Cleary Gottlieb Steen & Hamilton is lead counsel to the consortium, handling M&A, regulatory, structuring and tax matters lead by Paul Glotzer and William Groll.  Weiner Brodsky Sidman Kider partners Harvey Weiner and Troy Garris also advised on mortgage banking compliance and regulatory matters.

Corporate partner Mitchell Eitel and tax partner Ronald Creamer from Sullivan & Cromwell advised Flowers on the matter. Eitel had previously advised Flowers on its canceled plan to acquire Sallie Mae as well as on its successful acquisition of Fox-Pitt Kelton.

Corporate partners Barrie Covit and Thomas Bell from Simpson Thacher & Bartlett also advised Flowers on the deal along with tax partner John Creed and executive compensation and employee benefits counsel Jamin Koslowe. MSD Capital and Stone Point Capital were represented by Peter Gordon, Maripat Alpuche, and Gary Mandel, also of Simpson Thacher.

Fried Frank corporate partners Tom Vartanian, David Ansell, and Brian Mangino advised Paulson.
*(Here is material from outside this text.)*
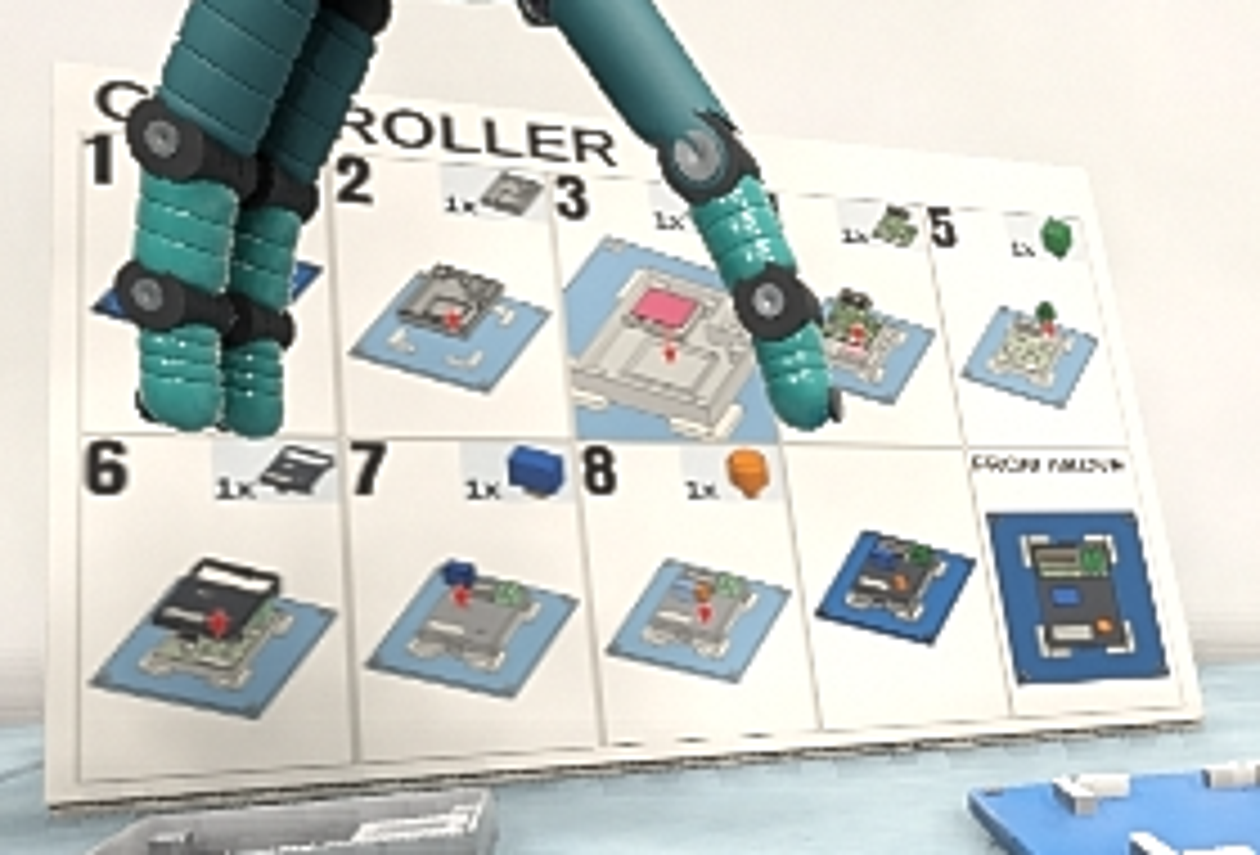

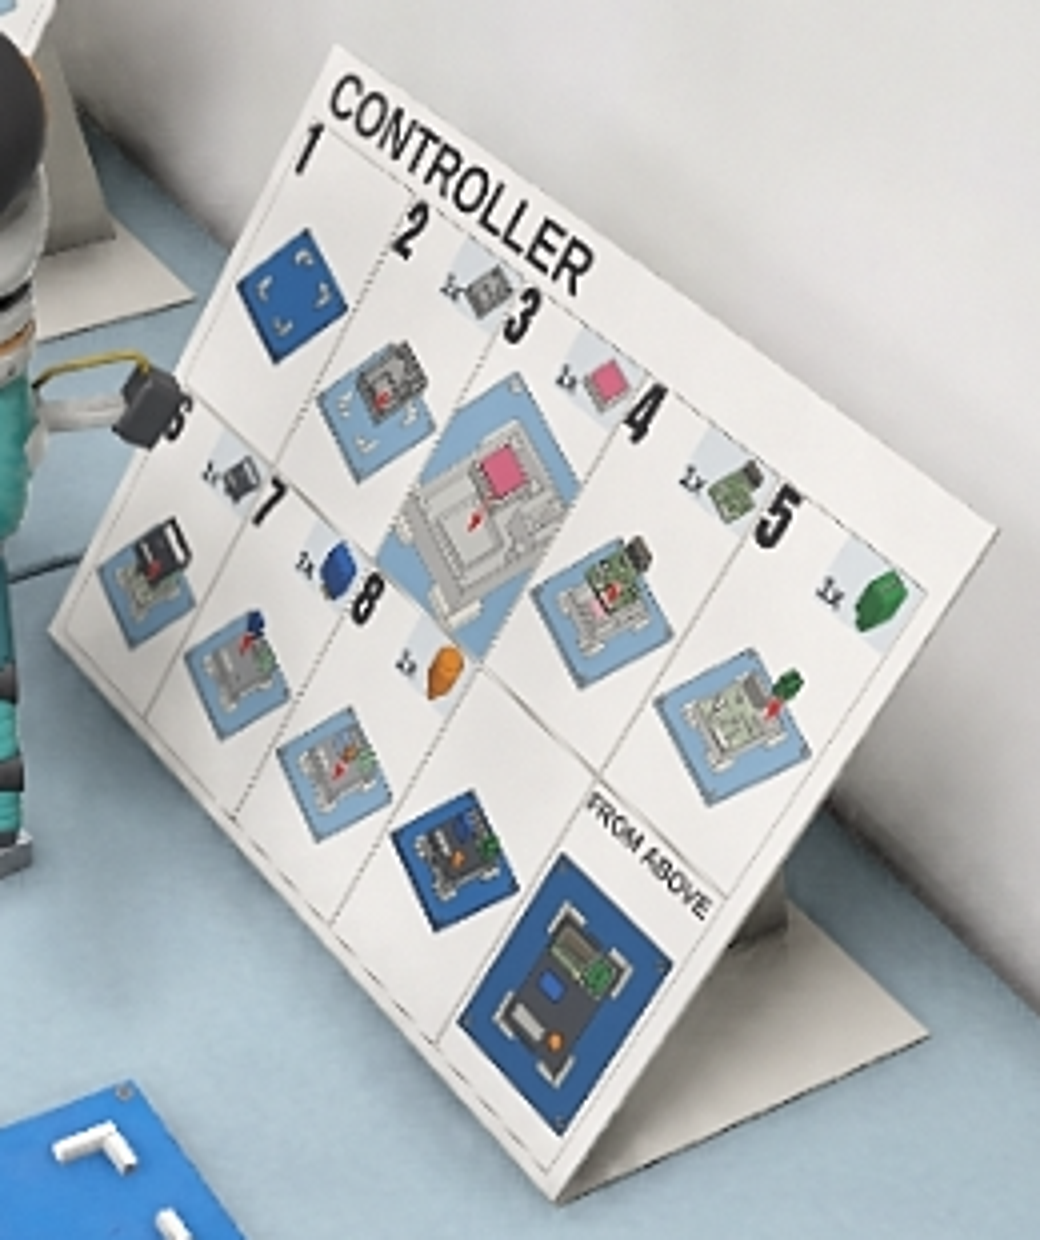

SSP Offshore was represented by Maurice Lefkort at Willkie Farr & Gallagher and S&C bank regulatory partner Andrew Gladin. 

"This agreement achieves the goals that were set out by the chairman and board when the FDIC was named conservator of IndyMac in July," says FDIC Deputy Director James Wigand in a statement. "Unfortunately, as expected, IndyMac's liability structure, combined with aggressive real estate lending in California, had a significant impact on losses."

The deal hit a snag early last week when Fannie Mae demanded the FDIC settle a claim it has about home loans purchased from IndyMac, requesting that it buy back close to $1 billion in failed mortgages. Of the 25 banks that have failed so far this year, IndyMac is the only one the FDIC struggled to immediately unload.

The deal, announced Friday, is expected to close in late January or early February.